Tar Pond @ Maison des Chœurs (Montpellier), 24/10/25

Depuis « The Spirit » dédié à Martin Ain de Celtic Frost, le désespoir n’a trouvé que très peu d’égal hormis dans le reste de l’œuvre avec Tar Pond dont l’écueil se dresse avec majesté et noirceur. Chaque goutte constitue une note, macération d’une mélancolie bien réelle, vécue comme telle. Il suffit de se plonger dans les lithographies de Thomas Ott, en complément de sa voix caverneuse, pour comprendre comment la matière de l’âme est transfigurée dans une ascèse dénuée de théâtralité. Il faut surtout vivre une expérience en présence du groupe, selon une lente progression, une procession dans laquelle les ombres et fantômes rôdent, non pas pour amuser la galerie, mais pour nous rappeler combien la vanité est depuis toujours de ce monde.
Avec son premier album Protocol Of Constant Sadness suivi du troublant PETROL, le groupe helvète a fait monter le curseur, non pas dans le rouge, mais dans une strate supérieure charbonneuse, dans laquelle chaque membre creuse pour en extraire cette densité accablante, d’une rare beauté. Si l’on fait l’effort de voir sous plusieurs angles les formes saillantes d’un objet monolithique, celles-ci prennent une tout autre signification dans un environnement scénique inhabituel.
À la relecture du concert, le public a vécu les yeux presque fermés quelque chose qui peut s’apparenter à un miracle. La voix fragilisée de Thomas, en proie à une satanée pneumonie, a réussi à atteindre des sommets, passant à travers les murs de l’épuisement, à éveiller des soubresauts parmi un public captivé, le tout serti d’un cadre majestueux, presque irréel, celui d’une église qui a depuis fait couler beaucoup d’encre.
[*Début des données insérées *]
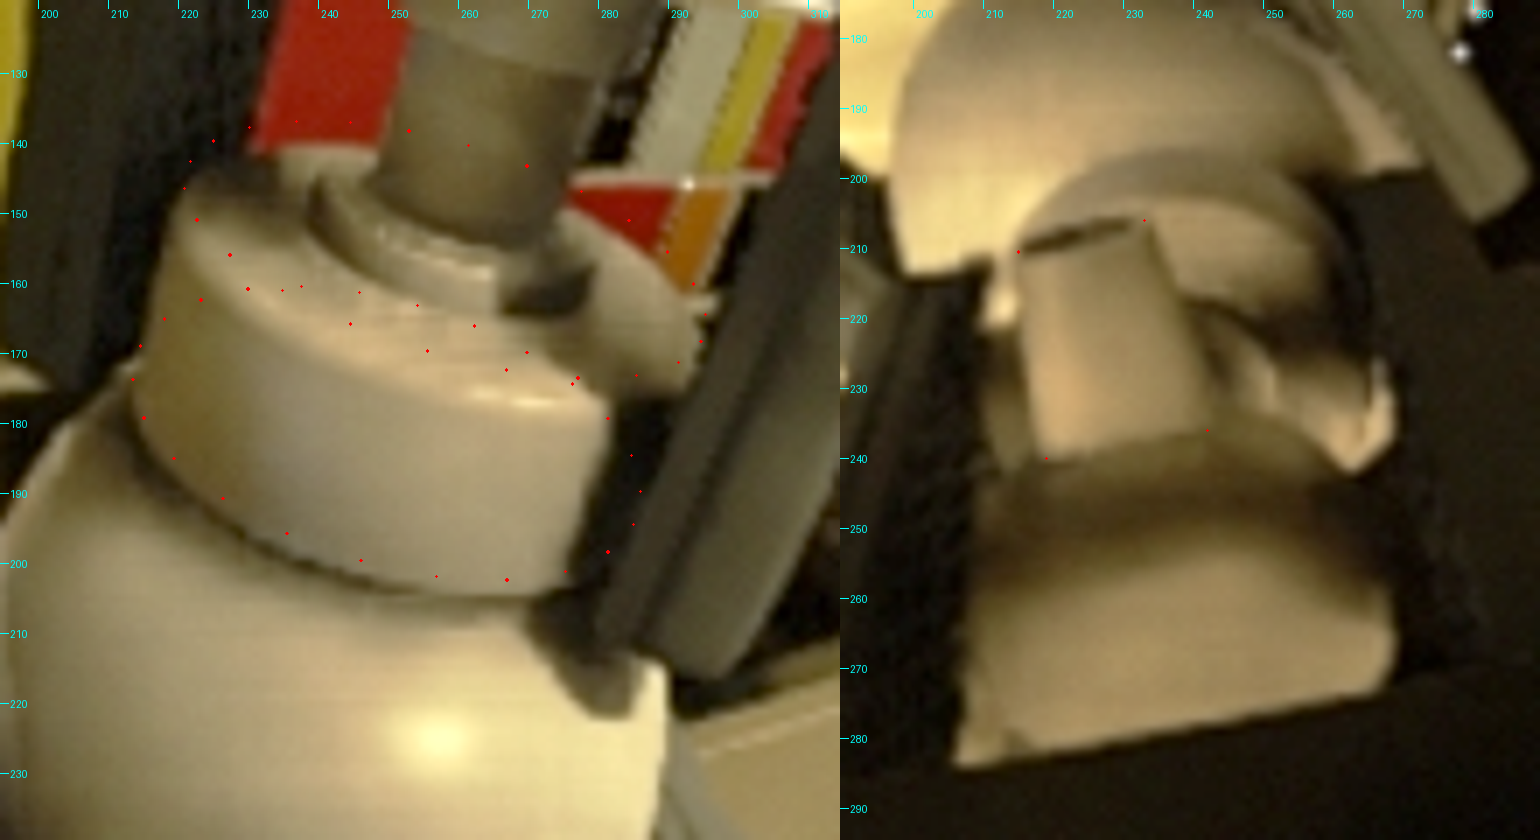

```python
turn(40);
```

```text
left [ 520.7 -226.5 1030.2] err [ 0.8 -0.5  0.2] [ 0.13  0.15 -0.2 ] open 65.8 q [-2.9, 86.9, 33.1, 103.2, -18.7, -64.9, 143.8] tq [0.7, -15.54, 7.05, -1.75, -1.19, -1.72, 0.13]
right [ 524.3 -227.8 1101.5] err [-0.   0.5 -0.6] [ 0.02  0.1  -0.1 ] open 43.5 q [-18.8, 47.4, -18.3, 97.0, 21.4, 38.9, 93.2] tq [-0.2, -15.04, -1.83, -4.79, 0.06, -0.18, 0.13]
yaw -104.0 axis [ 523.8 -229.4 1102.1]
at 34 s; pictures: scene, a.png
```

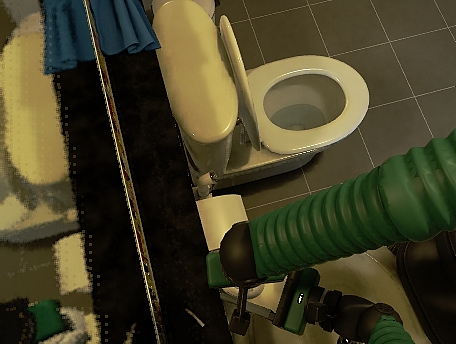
Dès l’entame de « Please », la guitare craque comme une allumette, au cœur d’un sanctuaire, guidant son auditoire vers une faible lueur. Dans une inquiétude de langage où le corps est accroché au pied du micro, Thomas expire et charrie dans sa voix une cohorte de scories que « Bomb » fait éclore sous le tissage des guitares de Daniele Merico, appuyé par Stefano Mauriello. Et le chanteur de se confondre en excuses, frappé par la fièvre et la fatigue. Le combat est rude mais il est expiatoire, personne ne fait semblant. Le communiqué du groupe mérite ici d’être restitué mot pour mot : « Jouer dans cette vieille église était magique, entourés de gens bienveillants et bénéficiant d’une organisation impeccable. Notre chanteur a commencé à perdre sa voix dès la première chanson, mais il a puisé dans ses dernières forces, et l’énergie du public nous a portés jusqu’à la dernière note. Nous avons ressenti toute votre chaleur. »
Ce concert a marqué au fer rouge l’auditoire, en témoignent la véracité des photos de Dylan Gauthier, captant chaque fraction d’un geste, chaque émotion palpable dans une fournaise qui ne dit pas son nom. Une nouvelle fois, What The Fest a accompli sa mission, le sourire presque gêné dans le regard ébahi du public pouvait être interprété comme un moment unique, là où il fallait être spectateur et galvaniseur, au moment où la forge se meut dans un moule robuste, à l’abri du temps.